- Venue: Beijing National Stadium
- Dates: 14 September
- Competitors: 11 from 7 nations
- Winning time: 1:45.19

Medalists
- 1st place, gold medalist(s):  / Chantal Petitclerc / Canada
- 2nd place, silver medalist(s):  / Tatyana McFadden / United States
- 3rd place, bronze medalist(s):  / Diane Roy / Canada

= Athletics at the 2008 Summer Paralympics – Women's 800 metres T54 =

The women's 800m T54 event at the 2008 Summer Paralympics took place at the Beijing National Stadium on 14 September.

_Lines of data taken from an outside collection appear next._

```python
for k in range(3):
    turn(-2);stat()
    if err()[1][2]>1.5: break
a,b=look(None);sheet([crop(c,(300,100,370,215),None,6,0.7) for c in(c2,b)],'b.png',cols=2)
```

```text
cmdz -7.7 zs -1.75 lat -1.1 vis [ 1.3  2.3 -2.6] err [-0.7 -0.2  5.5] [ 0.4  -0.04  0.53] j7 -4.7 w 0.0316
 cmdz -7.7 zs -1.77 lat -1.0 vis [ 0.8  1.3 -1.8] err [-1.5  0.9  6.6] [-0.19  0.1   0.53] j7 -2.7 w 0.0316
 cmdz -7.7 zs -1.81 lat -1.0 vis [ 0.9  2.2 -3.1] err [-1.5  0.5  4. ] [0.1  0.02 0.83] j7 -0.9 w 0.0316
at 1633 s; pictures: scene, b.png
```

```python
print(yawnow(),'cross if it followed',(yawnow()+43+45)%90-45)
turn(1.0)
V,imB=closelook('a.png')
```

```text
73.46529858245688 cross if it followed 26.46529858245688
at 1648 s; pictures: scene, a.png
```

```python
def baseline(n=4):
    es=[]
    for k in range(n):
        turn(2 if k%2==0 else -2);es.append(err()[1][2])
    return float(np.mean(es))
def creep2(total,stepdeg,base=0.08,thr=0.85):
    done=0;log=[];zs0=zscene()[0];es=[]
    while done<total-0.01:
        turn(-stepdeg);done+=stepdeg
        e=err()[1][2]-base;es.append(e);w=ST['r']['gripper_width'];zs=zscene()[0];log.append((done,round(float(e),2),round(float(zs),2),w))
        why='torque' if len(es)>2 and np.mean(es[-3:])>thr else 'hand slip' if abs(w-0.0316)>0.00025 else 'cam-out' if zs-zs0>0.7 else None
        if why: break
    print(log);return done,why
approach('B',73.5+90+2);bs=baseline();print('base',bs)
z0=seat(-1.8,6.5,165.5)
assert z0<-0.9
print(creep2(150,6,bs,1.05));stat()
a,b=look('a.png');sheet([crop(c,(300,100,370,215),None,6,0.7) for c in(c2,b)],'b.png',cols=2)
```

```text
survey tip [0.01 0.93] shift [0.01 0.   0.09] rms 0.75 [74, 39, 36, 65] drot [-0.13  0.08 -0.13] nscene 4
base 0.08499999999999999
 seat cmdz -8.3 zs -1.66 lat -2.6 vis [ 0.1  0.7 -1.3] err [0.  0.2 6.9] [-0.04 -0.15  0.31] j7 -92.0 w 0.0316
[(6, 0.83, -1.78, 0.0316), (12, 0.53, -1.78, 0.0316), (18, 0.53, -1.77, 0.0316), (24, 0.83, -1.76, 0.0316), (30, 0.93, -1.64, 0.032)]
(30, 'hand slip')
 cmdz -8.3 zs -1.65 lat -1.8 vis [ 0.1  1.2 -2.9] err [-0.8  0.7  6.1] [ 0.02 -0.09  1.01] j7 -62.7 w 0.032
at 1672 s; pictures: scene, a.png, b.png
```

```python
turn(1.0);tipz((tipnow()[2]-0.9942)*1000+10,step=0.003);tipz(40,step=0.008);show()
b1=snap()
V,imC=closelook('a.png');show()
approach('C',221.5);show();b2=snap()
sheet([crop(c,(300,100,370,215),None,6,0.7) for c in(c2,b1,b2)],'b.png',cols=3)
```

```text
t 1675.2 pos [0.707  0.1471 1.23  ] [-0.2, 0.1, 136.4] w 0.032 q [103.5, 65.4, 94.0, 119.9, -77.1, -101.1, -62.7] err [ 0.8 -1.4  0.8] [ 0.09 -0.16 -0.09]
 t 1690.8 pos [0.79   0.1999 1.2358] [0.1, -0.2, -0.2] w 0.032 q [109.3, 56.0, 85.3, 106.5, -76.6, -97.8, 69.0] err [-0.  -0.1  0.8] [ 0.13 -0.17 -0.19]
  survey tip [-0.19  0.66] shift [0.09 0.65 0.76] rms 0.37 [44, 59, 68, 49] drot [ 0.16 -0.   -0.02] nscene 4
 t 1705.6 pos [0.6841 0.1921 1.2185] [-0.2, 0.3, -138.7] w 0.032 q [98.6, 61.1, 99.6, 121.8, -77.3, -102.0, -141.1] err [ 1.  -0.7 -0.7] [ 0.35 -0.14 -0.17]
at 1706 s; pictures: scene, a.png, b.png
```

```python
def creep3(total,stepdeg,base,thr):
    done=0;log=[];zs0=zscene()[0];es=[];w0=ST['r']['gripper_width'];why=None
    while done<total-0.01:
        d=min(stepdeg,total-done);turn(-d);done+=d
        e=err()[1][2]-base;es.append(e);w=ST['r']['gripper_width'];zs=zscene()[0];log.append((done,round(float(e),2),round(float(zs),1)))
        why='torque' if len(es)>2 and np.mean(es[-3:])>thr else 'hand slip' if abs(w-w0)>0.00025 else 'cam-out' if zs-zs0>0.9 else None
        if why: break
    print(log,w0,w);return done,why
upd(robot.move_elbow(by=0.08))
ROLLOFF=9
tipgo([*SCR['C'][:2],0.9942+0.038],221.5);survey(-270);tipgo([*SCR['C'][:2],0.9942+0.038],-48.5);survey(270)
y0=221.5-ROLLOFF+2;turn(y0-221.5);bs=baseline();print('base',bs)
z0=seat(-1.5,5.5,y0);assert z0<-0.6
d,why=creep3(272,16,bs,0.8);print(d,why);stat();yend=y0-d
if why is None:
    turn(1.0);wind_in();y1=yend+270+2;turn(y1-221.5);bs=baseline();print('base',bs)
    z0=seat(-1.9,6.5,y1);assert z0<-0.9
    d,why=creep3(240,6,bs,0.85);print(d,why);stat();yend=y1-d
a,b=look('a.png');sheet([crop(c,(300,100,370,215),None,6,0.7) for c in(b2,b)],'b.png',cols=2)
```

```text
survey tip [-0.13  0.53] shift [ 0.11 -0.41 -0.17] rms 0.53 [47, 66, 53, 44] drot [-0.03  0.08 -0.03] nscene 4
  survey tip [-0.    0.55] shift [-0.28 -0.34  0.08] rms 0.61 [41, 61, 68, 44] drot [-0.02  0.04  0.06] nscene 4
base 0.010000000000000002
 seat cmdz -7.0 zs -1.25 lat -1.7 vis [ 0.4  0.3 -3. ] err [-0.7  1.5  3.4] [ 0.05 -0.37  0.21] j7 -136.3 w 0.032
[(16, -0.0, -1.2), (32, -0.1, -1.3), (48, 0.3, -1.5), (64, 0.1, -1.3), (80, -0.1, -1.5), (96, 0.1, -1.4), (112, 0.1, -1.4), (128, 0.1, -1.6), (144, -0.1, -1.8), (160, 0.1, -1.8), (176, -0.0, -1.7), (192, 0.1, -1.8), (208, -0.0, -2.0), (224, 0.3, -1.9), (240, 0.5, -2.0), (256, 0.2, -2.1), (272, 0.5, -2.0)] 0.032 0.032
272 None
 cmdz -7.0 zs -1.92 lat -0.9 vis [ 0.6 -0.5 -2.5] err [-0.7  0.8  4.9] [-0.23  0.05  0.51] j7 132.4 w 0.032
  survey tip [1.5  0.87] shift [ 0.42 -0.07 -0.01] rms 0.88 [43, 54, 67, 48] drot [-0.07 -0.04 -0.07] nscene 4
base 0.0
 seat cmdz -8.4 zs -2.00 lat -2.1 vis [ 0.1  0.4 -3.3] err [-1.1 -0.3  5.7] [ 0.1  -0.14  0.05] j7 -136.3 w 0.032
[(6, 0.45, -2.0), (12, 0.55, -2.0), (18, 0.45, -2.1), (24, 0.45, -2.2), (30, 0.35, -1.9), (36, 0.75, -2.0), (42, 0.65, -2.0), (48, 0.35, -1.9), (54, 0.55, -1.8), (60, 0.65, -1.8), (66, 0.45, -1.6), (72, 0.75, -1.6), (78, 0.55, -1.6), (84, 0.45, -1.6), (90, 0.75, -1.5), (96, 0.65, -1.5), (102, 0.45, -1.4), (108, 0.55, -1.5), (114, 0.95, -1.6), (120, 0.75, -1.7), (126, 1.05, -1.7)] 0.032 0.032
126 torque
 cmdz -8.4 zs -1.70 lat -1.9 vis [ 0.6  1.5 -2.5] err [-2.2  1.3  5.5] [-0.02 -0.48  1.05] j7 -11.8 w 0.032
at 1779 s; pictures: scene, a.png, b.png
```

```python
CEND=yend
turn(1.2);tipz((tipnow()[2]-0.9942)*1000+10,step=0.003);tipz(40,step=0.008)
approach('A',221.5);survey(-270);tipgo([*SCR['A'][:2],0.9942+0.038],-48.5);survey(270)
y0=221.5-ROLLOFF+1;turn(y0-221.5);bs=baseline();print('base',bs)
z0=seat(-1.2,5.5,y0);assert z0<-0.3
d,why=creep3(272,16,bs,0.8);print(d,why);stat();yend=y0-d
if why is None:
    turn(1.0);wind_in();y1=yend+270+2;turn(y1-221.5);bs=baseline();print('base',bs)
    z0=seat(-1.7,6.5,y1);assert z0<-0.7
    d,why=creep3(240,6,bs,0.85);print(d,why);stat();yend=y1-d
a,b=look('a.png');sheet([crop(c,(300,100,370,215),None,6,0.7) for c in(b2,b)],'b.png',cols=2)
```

There were two heats; the first 3 in each heat (Q) plus the 2 fastest other times (q) qualified.

==Results==

===Heats===
Competed from 21:20.

====Heat 1====

| Rank | Name | Nationality | Time | Notes |
|---|---|---|---|---|
| 1 | Chantal Petitclerc | Canada | 1:50.51 | Q, PR |
| 2 | Edith Hunkeler | Switzerland | 1:53.08 | Q |
| 3 | Shelly Woods | Great Britain | 1:55.52 | Q |
| 4 | Gunilla Wallengren | Sweden | 1:56.43 | q |
| 5 | Chelsea McClammer | United States | 1:57.09 | q |

====Heat 2====

| Rank | Name | Nationality | Time | Notes |
|---|---|---|---|---|
| 1 | Tatyana McFadden | United States | 1:56.56 | Q |
| 2 | Diane Roy | Canada | 1:57.53 | Q |
| 3 | Liu Wenjun | China | 1:57.81 | Q |
| 4 | Jessica Matassa | Canada | 1:58.60 |  |
| 5 | Sandra Graf | Switzerland | 1:58.67 |  |
| 6 | Christie Dawes | Australia | 2:00.21 |  |

===Final===
Competed at 18:44.

| Rank | Name | Nationality | Time | Notes |
|---|---|---|---|---|
| 1st place, gold medalist(s) | Chantal Petitclerc | Canada | 1:45.19 | WR |
| 2nd place, silver medalist(s) | Tatyana McFadden | United States | 1:46.95 |  |
| 3rd place, bronze medalist(s) | Diane Roy | Canada | 1:48.07 |  |
| 4 | Edith Hunkeler | Switzerland | 1:49.11 |  |
| 5 | Shelly Woods | Great Britain | 1:50.03 |  |
| 6 | Gunilla Wallengren | Sweden | 1:50.09 |  |
| 7 | Liu Wenjun | China | 1:51.85 |  |
| 8 | Chelsea McClammer | United States | 1:51.88 |  |

Q = qualified for final by place. q = qualified by time. WR = World Record. PR = Paralympic Record.